Dr. Mocny also pointed to an emerging trend toward replacing traditional narrative-based submissions with structured data formats — particularly those replacing legacy modules like Module 3.2.S and Module 3.2.P. “
“There’s a desire to move away from the current filing structure altogether… toward a structured data approach,” he added.
While antibody-oligonucleotide conjugates (AOCs) are still gaining regulatory familiarity, Dr. Mocny noted they are “new, but not brand new.” Developers can apply knowledge from ADCs and nucleotide-based therapeutics, but merging these domains into a single molecule adds complexity that demands specialized expertise.
He also explained that regulators are moving toward structured data formats that enable clearer comparisons across similar therapies. This approach could help agencies better understand a therapy’s place in the treatment landscape by linking safety, efficacy, and behavior data across modalities.
As regulatory expectations evolve, Dr. Mocny said, it’s essential for CDMOs and CROs to help sponsors present these complex datasets in a way that supports meaningful review.
Looking Ahead: Converging Science and Strategy
Dr. Verespy and Dr. Mocny concluded the conversation with reflections on how regulatory and development strategies must evolve together.
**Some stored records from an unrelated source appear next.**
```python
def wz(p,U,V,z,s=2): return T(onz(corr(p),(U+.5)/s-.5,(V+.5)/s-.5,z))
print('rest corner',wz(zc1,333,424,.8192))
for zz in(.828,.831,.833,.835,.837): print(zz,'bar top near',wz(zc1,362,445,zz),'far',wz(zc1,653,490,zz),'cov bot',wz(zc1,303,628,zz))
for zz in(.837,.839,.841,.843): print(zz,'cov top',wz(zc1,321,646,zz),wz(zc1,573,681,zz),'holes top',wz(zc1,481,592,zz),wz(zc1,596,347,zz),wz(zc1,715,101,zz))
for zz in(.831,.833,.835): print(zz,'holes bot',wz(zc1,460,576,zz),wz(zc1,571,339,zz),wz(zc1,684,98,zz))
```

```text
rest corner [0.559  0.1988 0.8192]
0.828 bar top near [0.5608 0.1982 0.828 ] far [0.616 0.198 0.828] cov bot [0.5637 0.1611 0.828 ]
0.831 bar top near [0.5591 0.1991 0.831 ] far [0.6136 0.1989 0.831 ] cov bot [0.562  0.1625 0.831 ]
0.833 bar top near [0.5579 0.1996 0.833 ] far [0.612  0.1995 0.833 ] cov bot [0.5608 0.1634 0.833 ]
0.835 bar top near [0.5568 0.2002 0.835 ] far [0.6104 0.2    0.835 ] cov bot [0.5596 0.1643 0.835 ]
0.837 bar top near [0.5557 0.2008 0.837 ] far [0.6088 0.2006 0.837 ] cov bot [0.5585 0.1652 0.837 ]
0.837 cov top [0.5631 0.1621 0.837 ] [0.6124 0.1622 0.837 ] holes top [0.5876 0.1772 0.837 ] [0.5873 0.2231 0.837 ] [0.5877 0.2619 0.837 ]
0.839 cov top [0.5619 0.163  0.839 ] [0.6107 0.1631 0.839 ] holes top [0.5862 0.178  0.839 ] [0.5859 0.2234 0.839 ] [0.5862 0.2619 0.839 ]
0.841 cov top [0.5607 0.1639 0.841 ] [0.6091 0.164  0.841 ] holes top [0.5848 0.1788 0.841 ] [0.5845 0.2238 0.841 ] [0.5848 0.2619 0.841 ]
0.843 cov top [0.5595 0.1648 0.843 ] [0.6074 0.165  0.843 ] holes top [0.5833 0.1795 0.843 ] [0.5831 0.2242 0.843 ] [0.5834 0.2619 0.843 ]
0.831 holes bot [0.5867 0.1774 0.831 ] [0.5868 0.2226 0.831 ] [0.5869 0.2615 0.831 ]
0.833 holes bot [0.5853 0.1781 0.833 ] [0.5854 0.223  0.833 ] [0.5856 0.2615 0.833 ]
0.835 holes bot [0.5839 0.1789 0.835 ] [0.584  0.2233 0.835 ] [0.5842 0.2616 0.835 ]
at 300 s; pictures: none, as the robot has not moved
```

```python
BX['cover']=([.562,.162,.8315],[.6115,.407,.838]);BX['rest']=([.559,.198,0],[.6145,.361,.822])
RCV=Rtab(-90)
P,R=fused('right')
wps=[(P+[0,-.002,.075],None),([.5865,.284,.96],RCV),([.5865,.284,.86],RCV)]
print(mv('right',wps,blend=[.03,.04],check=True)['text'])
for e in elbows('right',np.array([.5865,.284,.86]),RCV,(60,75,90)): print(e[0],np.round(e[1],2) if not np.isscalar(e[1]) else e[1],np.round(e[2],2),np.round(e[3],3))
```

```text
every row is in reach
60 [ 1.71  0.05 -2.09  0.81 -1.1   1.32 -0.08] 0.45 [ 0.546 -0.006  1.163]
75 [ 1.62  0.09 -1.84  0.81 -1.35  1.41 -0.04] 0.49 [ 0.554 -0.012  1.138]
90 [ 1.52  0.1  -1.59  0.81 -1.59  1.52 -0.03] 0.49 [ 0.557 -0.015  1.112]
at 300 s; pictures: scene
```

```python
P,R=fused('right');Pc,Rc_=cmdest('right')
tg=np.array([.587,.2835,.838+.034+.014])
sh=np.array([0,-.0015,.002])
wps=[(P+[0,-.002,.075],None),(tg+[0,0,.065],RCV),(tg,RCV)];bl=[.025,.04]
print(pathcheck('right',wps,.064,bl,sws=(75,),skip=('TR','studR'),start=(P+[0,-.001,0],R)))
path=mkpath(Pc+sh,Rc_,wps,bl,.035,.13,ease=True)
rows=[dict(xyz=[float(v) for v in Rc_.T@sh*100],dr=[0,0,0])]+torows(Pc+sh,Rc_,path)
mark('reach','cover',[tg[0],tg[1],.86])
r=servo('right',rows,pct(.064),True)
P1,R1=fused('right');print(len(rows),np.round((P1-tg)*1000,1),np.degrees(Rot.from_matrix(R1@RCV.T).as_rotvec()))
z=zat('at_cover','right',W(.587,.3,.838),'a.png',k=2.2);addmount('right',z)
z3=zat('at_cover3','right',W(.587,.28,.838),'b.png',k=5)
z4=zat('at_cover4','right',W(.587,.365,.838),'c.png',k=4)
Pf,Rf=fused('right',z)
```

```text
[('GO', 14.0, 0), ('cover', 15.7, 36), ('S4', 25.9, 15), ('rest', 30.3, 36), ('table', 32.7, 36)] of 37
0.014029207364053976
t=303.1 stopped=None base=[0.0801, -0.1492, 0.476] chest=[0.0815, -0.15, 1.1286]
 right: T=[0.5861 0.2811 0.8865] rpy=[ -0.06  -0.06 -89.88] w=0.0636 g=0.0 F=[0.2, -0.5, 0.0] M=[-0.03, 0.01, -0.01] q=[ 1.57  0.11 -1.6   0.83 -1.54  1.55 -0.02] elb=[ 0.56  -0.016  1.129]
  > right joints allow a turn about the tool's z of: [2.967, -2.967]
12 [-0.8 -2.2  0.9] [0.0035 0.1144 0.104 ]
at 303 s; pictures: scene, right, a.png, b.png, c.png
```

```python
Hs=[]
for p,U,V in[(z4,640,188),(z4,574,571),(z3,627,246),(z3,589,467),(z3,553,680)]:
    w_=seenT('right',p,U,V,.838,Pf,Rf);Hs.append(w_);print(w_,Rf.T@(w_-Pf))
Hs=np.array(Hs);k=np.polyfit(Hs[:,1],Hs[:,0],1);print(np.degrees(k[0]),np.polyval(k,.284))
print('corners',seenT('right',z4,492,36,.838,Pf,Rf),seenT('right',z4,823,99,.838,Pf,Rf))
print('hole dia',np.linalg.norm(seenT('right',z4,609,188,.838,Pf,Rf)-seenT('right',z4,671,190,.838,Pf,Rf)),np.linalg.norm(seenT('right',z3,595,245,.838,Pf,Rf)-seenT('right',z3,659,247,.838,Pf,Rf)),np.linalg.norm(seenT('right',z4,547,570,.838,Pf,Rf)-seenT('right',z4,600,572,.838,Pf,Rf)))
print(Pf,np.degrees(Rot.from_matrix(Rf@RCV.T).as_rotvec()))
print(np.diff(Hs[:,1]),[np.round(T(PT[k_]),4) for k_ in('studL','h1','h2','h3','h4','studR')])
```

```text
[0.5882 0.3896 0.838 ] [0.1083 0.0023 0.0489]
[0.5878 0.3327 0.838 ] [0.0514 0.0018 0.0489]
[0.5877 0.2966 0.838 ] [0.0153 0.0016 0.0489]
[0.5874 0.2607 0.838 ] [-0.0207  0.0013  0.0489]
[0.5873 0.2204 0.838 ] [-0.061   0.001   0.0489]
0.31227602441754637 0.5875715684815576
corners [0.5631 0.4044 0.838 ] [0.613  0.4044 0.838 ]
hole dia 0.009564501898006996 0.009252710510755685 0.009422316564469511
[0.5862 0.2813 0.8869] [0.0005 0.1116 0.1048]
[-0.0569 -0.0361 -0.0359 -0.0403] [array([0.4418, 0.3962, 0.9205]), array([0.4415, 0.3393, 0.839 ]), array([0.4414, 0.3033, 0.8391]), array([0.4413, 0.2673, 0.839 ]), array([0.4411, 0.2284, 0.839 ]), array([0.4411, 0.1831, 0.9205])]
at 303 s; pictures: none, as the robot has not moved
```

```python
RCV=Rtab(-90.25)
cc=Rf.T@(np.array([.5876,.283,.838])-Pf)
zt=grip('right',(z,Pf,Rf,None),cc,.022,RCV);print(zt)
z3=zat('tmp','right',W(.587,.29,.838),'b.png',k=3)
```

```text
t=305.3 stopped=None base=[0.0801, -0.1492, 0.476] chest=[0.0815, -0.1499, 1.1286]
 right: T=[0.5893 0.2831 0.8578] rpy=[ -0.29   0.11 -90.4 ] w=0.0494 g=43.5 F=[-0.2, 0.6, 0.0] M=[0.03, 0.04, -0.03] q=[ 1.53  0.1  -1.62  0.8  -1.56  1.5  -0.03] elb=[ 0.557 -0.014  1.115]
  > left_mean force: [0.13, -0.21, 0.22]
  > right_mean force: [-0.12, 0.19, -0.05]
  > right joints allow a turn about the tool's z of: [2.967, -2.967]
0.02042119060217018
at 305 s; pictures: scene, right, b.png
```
While AOCs are still relatively new, both speakers stressed that they draw from well-established oligonucleotide and ADC frameworks.
“So while it’s not a brand new therapy, it is a newer modality… but I think that puts a lot of onus on the sponsor and CDMOs and CROs like ourselves… to drive that argument and that description across in a meaningful way,” said Dr. Mocny.
Dr. Verespy added that AI tools might not change what data is submitted, but how it’s structured — favoring tabular formats over visual graphs to allow machine-based review to interpret findings more accurately.
Dr. Mocny emphasized the need for strong “knowledge graphs” linking data points across manufacturing and testing workflows. This, he said, would reduce the risk of “AI hallucination” and improve regulatory confidence.
“Understanding how this data point relates to all the other data points that are collected is really important… how these discrete data points impact one another and how they’re linked together.”
As next-gen conjugates continue to gain ground, both Dr. Mocny and Dr. Verespy reaffirmed that close coordination between scientific and regulatory teams will be essential to navigating what comes next.